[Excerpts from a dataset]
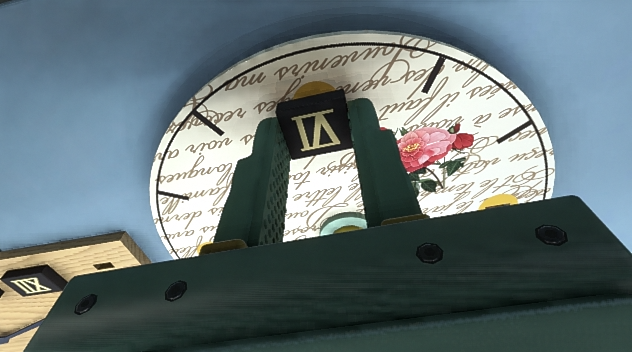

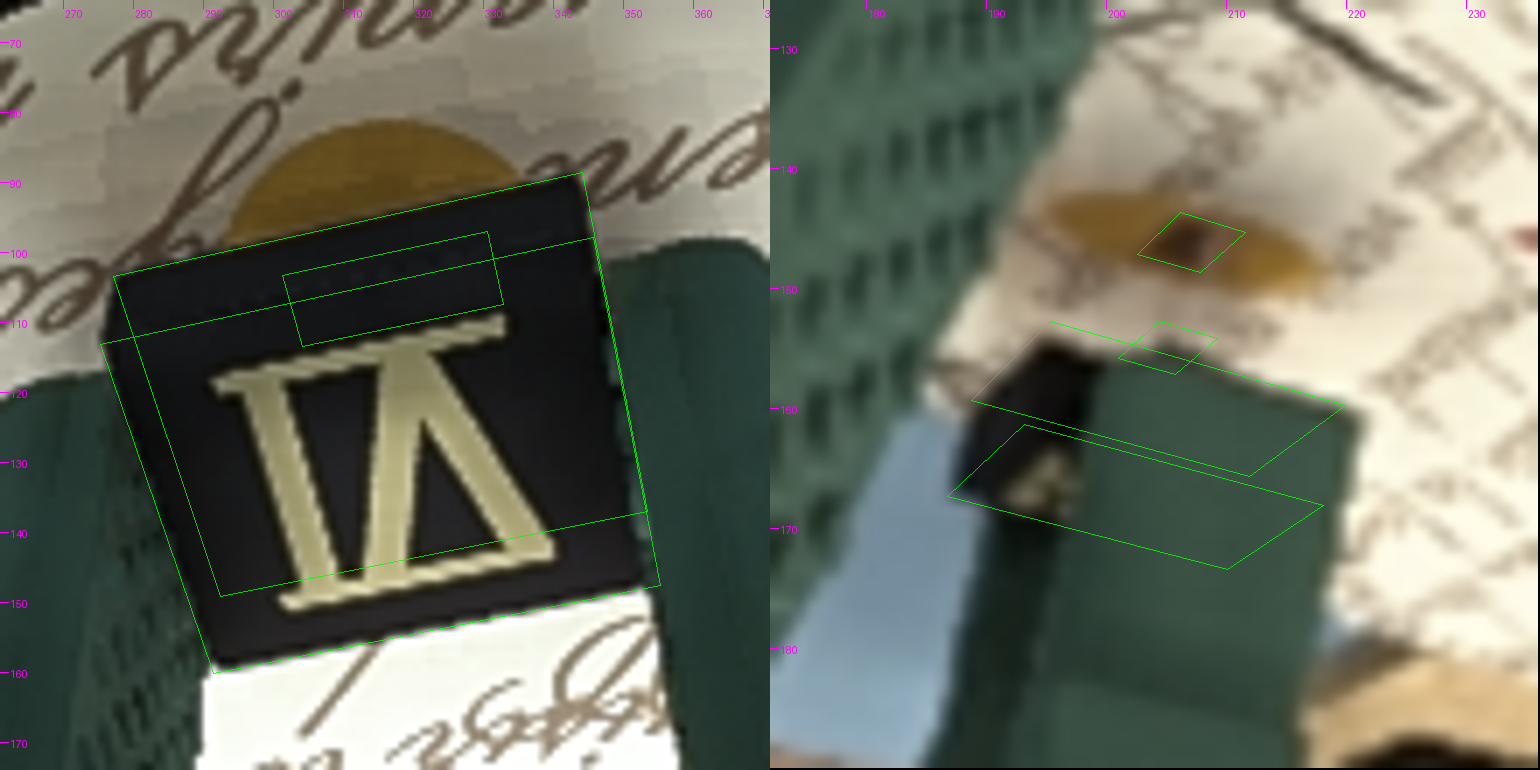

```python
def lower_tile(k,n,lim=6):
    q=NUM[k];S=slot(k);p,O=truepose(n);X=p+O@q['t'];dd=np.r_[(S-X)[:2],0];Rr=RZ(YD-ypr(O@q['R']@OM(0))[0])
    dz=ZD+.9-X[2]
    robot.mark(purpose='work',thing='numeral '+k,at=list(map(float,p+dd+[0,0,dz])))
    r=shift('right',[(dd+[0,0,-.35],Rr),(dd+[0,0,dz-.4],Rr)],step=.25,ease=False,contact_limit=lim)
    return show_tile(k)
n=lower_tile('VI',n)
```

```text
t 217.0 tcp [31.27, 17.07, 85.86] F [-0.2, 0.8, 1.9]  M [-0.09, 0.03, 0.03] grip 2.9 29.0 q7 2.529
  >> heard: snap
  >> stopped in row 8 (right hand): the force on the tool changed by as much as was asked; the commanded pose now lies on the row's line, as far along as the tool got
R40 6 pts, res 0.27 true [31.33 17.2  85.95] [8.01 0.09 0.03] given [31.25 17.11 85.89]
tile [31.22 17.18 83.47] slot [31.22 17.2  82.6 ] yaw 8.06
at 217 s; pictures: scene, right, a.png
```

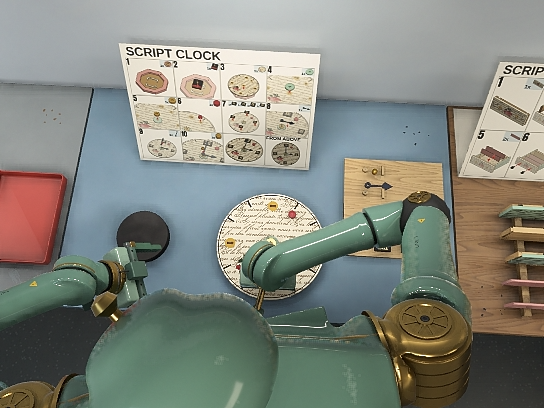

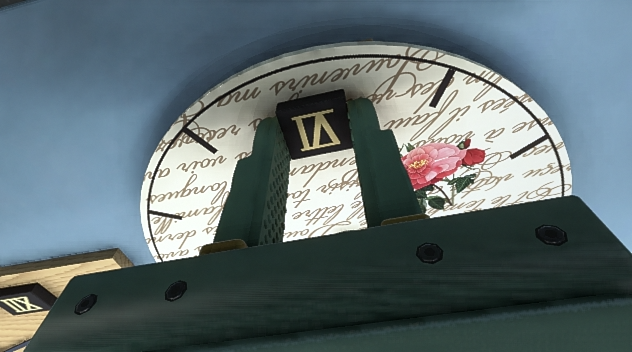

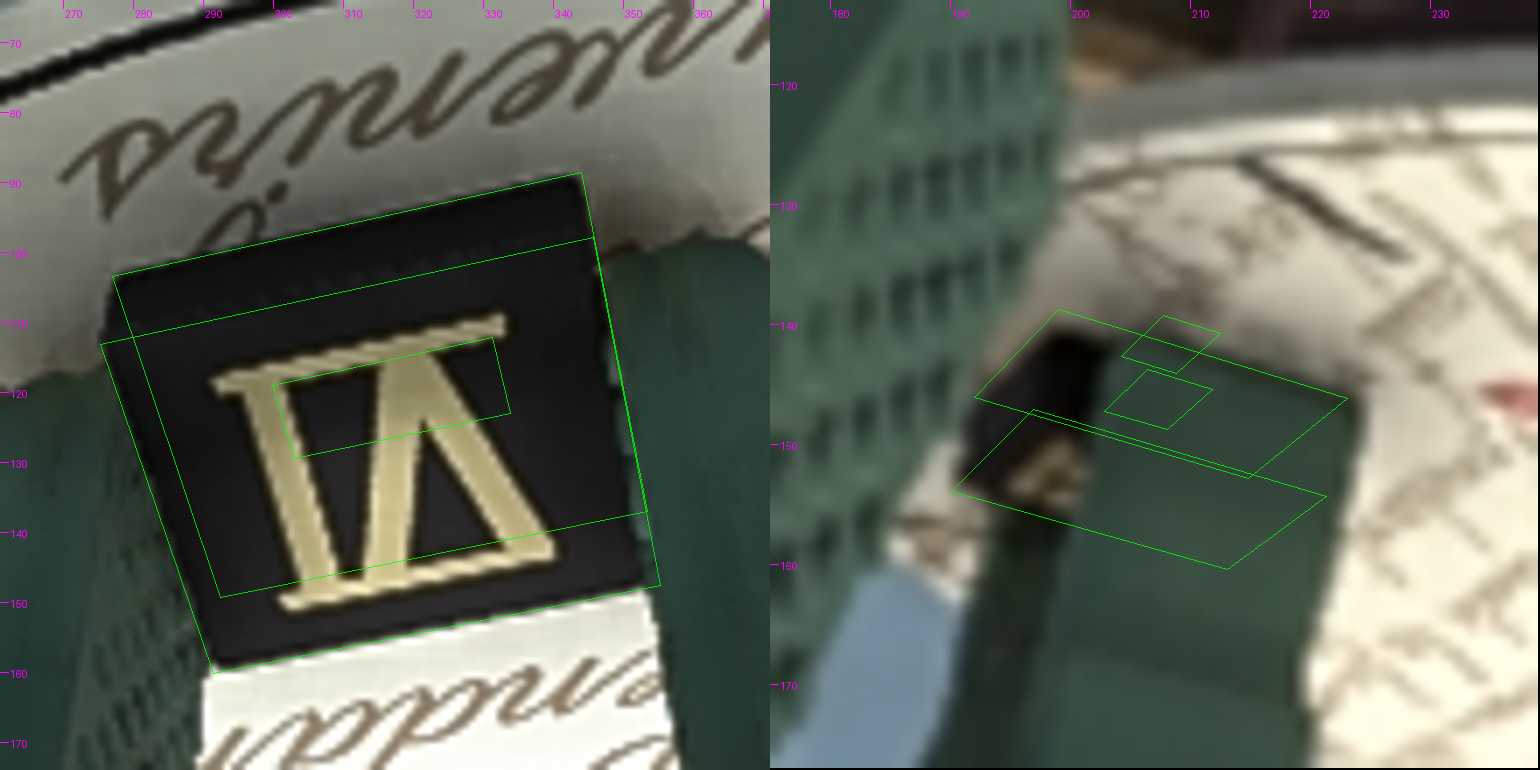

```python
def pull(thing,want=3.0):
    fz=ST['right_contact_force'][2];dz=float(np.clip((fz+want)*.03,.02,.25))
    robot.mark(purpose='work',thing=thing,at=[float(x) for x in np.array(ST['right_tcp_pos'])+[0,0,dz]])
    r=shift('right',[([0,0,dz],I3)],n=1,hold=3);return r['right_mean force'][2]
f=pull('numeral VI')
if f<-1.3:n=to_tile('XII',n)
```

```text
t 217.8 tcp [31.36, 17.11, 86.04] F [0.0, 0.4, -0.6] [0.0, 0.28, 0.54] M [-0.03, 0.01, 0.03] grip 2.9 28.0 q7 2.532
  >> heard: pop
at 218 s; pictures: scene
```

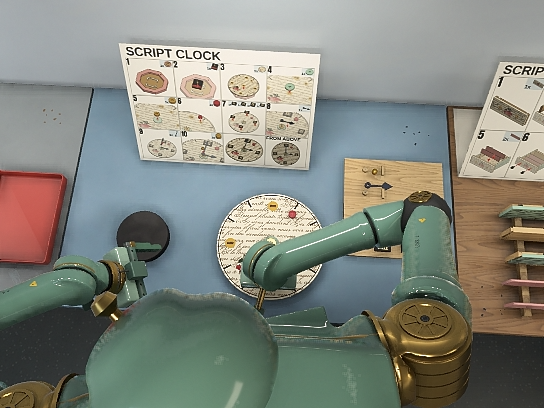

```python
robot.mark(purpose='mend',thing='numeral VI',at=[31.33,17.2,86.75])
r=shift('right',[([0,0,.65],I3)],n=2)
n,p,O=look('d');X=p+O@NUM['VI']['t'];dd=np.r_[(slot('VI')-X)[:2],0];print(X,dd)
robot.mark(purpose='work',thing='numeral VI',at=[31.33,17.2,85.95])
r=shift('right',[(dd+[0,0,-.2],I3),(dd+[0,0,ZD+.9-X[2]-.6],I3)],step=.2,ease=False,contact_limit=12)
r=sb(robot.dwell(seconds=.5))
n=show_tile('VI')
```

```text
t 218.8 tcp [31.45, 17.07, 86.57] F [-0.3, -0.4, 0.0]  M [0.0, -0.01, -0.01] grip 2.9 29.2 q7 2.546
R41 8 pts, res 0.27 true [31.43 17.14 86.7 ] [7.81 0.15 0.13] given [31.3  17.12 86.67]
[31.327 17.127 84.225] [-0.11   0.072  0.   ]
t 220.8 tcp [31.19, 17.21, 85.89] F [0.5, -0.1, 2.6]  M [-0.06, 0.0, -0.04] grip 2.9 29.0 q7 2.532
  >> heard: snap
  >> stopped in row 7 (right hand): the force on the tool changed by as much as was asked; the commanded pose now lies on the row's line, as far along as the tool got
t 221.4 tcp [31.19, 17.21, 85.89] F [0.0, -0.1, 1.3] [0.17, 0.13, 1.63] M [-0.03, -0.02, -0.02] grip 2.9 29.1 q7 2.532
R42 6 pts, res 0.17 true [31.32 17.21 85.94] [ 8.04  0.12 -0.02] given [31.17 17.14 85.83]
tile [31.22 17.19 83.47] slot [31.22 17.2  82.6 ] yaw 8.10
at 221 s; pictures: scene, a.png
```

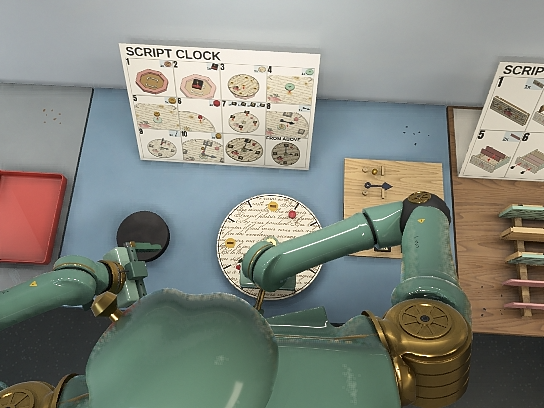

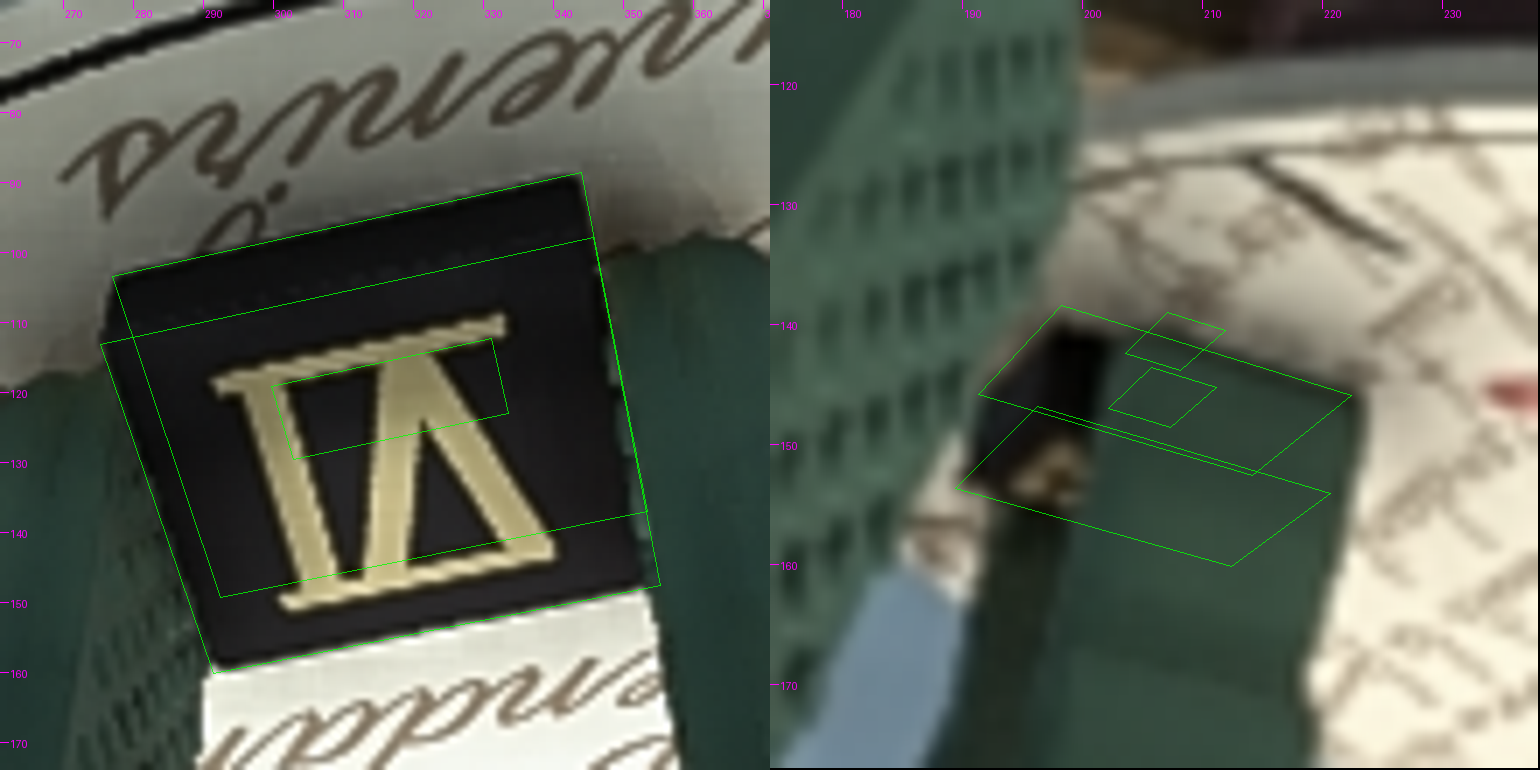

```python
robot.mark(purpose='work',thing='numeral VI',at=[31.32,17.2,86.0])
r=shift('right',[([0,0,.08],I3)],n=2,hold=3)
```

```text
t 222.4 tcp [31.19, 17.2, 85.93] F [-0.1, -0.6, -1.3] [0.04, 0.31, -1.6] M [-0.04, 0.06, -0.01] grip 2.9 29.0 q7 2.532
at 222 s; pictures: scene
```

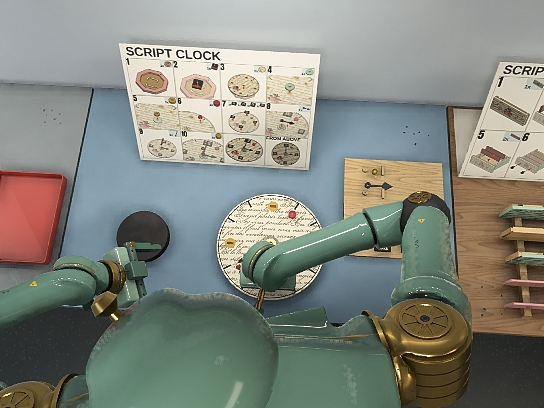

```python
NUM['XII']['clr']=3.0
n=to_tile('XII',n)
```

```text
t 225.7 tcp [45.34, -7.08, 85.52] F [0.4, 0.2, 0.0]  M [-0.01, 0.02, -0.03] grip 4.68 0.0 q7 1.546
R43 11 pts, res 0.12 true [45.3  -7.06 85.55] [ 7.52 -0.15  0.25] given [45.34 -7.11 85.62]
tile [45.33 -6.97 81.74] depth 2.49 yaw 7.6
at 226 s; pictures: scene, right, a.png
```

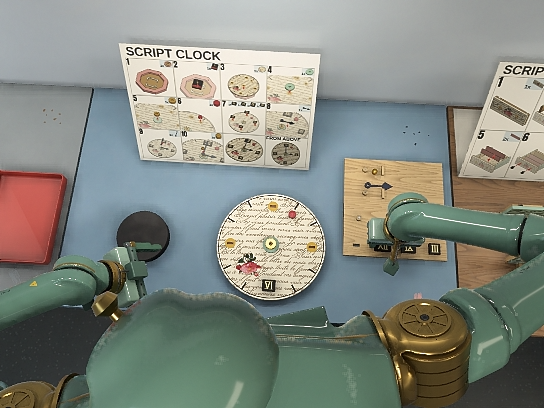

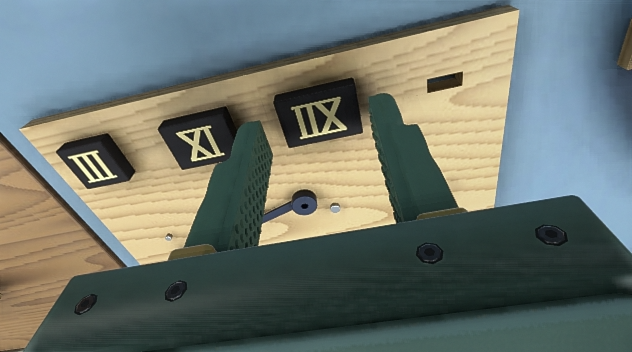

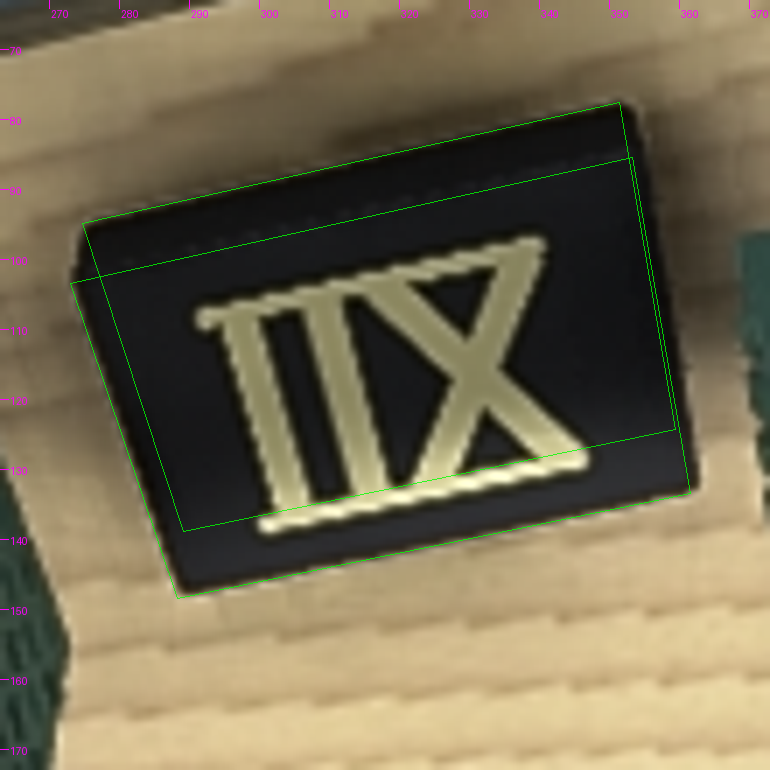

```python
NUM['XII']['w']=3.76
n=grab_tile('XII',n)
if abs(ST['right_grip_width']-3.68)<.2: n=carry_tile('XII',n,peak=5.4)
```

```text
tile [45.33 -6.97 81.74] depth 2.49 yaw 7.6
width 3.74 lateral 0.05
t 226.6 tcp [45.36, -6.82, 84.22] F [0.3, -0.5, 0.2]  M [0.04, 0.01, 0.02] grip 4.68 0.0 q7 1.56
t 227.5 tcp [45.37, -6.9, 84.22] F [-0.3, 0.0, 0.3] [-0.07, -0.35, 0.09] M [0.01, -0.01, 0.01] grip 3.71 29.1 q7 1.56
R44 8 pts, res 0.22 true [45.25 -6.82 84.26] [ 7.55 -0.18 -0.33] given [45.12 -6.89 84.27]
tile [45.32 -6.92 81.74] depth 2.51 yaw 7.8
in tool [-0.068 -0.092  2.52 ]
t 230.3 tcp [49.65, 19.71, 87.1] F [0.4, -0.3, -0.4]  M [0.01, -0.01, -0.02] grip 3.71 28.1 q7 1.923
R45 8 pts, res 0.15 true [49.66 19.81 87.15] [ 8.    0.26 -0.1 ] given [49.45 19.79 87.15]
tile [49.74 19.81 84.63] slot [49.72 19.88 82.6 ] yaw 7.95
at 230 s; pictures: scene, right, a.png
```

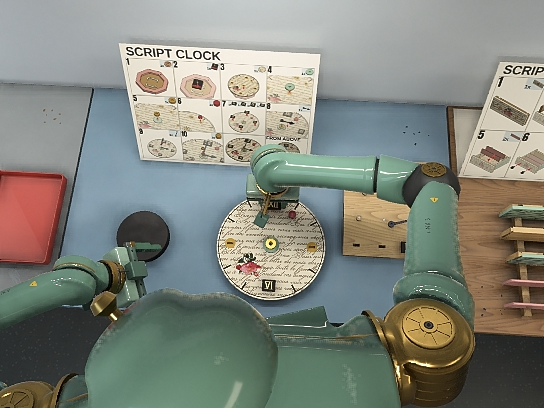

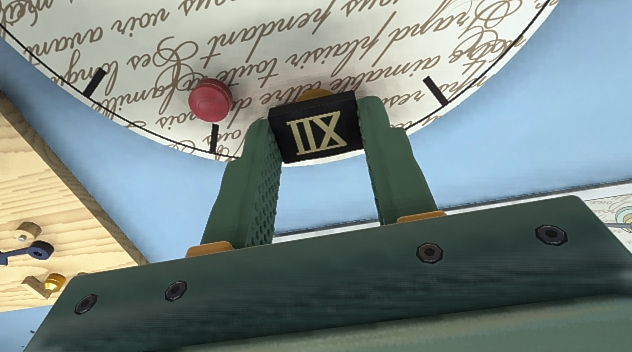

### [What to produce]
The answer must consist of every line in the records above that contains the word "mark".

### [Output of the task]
    robot.mark(purpose='work',thing='numeral '+k,at=list(map(float,p+dd+[0,0,dz])))
    robot.mark(purpose='work',thing=thing,at=[float(x) for x in np.array(ST['right_tcp_pos'])+[0,0,dz]])
robot.mark(purpose='mend',thing='numeral VI',at=[31.33,17.2,86.75])
robot.mark(purpose='work',thing='numeral VI',at=[31.33,17.2,85.95])
robot.mark(purpose='work',thing='numeral VI',at=[31.32,17.2,86.0])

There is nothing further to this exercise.